Но все же… София! Что за ярлык для Марии Магдалины Феотоки! София — женственное воплощение Мудрости, спутница Бога, сподвигнувшая Его на Сотворение мира; женская половина Бога, которую согласились замалчивать иудеи и христиане и молчат о ней, к великой невыгоде женщин, уже много сотен лет! Я была потрясена. Но действительно ли это полная чепуха?

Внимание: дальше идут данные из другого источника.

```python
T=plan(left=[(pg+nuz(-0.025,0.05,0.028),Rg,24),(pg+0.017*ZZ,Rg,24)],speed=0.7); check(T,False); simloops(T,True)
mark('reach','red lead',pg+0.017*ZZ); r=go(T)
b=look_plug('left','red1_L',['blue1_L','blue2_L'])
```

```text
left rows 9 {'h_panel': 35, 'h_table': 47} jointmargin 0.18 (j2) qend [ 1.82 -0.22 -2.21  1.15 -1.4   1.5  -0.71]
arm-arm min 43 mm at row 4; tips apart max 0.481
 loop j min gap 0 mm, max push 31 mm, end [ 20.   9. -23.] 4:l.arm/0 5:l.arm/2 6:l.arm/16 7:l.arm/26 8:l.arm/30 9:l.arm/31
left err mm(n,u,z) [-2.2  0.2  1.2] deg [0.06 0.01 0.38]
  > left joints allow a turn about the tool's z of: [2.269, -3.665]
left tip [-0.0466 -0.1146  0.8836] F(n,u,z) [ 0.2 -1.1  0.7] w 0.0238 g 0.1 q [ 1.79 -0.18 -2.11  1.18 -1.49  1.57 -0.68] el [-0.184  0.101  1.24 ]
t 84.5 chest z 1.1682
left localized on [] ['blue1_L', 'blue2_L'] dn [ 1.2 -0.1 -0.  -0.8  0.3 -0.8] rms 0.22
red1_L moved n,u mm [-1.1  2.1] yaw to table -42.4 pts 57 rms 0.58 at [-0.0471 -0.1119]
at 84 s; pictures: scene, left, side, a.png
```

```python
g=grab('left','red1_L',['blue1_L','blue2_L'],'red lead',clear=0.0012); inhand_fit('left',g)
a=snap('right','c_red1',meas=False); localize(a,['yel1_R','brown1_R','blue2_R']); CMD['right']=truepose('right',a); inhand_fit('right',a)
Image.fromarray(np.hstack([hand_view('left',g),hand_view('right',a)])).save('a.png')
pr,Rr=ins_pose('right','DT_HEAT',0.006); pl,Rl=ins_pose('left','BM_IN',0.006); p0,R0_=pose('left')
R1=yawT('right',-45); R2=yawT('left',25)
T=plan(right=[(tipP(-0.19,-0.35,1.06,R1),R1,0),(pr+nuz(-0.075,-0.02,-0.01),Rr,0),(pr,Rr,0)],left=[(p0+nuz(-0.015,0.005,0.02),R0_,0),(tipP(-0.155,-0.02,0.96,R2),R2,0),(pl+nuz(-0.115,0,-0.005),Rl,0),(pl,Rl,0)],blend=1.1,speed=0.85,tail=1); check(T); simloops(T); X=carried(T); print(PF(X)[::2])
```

Нет, я так не думала. Конечно, я не София, потому что ни одна живая женщина не может ею быть, разве что в очень малой степени. Но что я такое в мире Симона Даркура? Я чужестранка — из-за моей цыганской крови; надо полагать, я женщина из Средневековья. Женщина, которая может до определенной степени говорить с Даркуром на одном языке — языке учености, и сопутствовать ему в размышлениях, зачинаемых ученостью. Женщина, которая не боится возможностей, прячущихся в темных закоулках современной жизни, но которая полностью отрицает столь многое в современности. Женщина, которую можно назвать Софией с уверенностью, что она поймет, о чем идет речь. Иными словами, женщина, в которой очарованный мужчина может видеть Софию, не будучи смешным.

О! Это слово прервало мой поток мыслей. Очарованный! Слово «очарование» так затерлось и истаскалось, что все забыли о его связи с чарами, с магией. Может, бедный Симон и правда пал жертвой непростого кофе моей матери-цыганки и теперь видит во мне чудеса из-за этого любовного эликсира? Как будто ему клофелину подсыпали. Такая мысль была мне отвратительна, но я не могла быть совершенно уверена, что это неправда. А если я этого не знаю, какая же из меня Божественная Мудрость, что же я за воплощение Софии? Или подобные дела Софию занимать не должны?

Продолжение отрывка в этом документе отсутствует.